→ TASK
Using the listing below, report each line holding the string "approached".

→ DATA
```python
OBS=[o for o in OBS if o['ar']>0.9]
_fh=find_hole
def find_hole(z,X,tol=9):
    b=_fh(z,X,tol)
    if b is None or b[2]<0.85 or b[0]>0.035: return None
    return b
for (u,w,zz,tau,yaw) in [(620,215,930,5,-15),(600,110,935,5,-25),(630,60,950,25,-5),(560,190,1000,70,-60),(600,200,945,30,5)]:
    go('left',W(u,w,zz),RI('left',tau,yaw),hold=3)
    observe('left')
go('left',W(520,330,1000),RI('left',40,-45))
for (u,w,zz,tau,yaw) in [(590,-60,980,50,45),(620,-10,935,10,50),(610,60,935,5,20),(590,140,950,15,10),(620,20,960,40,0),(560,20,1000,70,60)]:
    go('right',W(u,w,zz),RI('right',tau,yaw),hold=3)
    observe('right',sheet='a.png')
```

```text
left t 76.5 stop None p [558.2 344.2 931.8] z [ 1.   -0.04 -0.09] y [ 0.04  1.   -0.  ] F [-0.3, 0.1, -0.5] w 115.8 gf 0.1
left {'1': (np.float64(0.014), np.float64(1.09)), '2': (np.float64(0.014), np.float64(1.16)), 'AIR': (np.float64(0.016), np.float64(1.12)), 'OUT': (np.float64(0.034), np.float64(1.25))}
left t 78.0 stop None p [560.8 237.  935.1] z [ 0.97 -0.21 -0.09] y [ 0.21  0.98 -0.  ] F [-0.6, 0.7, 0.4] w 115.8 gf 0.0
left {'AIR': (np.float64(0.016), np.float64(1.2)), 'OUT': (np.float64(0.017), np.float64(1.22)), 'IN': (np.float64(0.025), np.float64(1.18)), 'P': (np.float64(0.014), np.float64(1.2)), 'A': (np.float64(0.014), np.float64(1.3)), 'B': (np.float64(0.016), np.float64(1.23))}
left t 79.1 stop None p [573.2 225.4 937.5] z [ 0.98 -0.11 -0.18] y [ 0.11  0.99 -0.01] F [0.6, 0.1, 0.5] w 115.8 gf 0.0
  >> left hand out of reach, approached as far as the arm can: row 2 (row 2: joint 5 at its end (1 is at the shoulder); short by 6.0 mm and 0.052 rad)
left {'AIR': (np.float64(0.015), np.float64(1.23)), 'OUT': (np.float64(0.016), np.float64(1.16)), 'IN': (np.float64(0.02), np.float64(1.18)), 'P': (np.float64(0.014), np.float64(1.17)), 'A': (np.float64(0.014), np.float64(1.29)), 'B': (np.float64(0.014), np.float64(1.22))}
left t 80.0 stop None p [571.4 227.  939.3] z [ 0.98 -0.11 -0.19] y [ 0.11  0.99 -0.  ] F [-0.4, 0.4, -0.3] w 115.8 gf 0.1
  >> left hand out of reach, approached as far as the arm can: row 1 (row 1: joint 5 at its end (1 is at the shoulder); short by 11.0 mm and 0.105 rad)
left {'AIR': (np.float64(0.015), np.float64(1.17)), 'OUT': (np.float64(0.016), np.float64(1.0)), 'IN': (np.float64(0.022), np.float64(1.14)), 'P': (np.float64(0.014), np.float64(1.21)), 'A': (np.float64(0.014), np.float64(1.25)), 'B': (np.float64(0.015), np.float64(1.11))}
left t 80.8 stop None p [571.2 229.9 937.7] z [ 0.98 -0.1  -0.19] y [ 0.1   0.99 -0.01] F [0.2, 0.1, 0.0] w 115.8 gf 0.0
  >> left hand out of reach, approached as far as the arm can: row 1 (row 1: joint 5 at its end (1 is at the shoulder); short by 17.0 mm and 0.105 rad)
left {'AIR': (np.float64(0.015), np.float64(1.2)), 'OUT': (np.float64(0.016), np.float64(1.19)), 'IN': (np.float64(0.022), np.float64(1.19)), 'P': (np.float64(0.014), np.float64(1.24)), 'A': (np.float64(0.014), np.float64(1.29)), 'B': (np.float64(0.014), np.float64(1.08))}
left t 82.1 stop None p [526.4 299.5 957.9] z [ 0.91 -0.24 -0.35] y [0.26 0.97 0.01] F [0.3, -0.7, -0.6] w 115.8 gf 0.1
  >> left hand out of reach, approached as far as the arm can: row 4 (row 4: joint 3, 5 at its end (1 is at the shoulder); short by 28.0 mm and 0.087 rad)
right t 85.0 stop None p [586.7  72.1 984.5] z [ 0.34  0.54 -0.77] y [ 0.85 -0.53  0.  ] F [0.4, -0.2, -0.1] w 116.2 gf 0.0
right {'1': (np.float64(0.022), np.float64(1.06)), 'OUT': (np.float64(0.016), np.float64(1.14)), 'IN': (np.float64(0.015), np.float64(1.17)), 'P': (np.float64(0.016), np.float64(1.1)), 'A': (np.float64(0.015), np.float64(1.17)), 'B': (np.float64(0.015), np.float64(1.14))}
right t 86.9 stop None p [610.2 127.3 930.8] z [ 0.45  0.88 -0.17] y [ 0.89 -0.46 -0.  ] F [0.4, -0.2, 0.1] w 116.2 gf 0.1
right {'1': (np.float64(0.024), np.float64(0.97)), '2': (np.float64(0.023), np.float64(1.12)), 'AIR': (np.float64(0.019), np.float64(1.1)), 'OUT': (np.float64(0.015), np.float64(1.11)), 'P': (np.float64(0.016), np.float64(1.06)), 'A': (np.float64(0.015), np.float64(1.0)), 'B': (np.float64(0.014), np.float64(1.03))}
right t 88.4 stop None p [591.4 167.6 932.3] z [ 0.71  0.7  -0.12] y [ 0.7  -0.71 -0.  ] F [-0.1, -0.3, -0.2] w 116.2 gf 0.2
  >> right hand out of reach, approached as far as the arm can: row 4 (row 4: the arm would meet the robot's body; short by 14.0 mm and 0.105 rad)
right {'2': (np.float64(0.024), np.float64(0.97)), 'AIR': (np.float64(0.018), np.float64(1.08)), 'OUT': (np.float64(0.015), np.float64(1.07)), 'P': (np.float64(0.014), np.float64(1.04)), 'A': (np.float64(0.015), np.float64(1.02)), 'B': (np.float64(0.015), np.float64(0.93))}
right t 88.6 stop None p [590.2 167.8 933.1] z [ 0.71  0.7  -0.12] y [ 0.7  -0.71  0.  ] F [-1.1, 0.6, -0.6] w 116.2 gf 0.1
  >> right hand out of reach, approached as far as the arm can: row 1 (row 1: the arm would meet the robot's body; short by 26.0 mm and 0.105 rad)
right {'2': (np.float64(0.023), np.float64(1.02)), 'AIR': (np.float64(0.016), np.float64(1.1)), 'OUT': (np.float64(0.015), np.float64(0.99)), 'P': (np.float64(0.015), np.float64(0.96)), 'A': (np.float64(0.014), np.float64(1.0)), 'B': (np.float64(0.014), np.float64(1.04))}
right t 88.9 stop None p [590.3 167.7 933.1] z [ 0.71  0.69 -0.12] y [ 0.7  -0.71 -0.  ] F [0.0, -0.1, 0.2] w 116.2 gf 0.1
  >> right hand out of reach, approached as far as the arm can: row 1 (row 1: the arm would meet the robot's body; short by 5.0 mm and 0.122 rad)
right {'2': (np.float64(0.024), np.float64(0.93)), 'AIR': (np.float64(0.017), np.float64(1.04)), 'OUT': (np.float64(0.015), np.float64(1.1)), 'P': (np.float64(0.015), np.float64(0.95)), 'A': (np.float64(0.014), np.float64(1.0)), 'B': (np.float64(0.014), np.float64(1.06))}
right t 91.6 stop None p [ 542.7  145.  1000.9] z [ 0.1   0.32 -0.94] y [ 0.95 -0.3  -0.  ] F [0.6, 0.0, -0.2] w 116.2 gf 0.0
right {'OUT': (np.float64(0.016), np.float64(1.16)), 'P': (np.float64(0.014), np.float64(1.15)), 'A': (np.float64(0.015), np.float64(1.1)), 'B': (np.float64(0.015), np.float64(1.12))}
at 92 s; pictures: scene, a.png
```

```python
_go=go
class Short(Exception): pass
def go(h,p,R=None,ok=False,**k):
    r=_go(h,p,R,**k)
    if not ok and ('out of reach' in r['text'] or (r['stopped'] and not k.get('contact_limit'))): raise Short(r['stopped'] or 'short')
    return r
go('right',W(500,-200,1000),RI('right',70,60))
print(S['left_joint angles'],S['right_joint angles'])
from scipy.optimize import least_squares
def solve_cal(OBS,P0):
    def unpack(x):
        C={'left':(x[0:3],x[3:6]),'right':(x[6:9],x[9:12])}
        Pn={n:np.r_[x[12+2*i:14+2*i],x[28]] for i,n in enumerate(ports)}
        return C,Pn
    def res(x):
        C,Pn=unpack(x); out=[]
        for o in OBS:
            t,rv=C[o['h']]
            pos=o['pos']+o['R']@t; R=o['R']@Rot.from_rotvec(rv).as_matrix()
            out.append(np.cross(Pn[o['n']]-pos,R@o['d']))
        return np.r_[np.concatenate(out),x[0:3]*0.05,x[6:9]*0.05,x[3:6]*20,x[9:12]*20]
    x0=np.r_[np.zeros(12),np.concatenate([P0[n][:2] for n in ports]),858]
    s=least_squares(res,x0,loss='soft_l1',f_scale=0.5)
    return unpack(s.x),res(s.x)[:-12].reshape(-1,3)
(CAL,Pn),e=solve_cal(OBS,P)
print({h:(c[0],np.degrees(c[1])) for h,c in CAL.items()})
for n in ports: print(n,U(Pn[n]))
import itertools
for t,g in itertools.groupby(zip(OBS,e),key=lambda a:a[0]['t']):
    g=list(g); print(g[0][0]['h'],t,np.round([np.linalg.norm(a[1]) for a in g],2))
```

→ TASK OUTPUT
  >> left hand out of reach, approached as far as the arm can: row 2 (row 2: joint 5 at its end (1 is at the shoulder); short by 6.0 mm and 0.052 rad)
  >> left hand out of reach, approached as far as the arm can: row 1 (row 1: joint 5 at its end (1 is at the shoulder); short by 11.0 mm and 0.105 rad)
  >> left hand out of reach, approached as far as the arm can: row 1 (row 1: joint 5 at its end (1 is at the shoulder); short by 17.0 mm and 0.105 rad)
  >> left hand out of reach, approached as far as the arm can: row 4 (row 4: joint 3, 5 at its end (1 is at the shoulder); short by 28.0 mm and 0.087 rad)
  >> right hand out of reach, approached as far as the arm can: row 4 (row 4: the arm would meet the robot's body; short by 14.0 mm and 0.105 rad)
  >> right hand out of reach, approached as far as the arm can: row 1 (row 1: the arm would meet the robot's body; short by 26.0 mm and 0.105 rad)
  >> right hand out of reach, approached as far as the arm can: row 1 (row 1: the arm would meet the robot's body; short by 5.0 mm and 0.122 rad)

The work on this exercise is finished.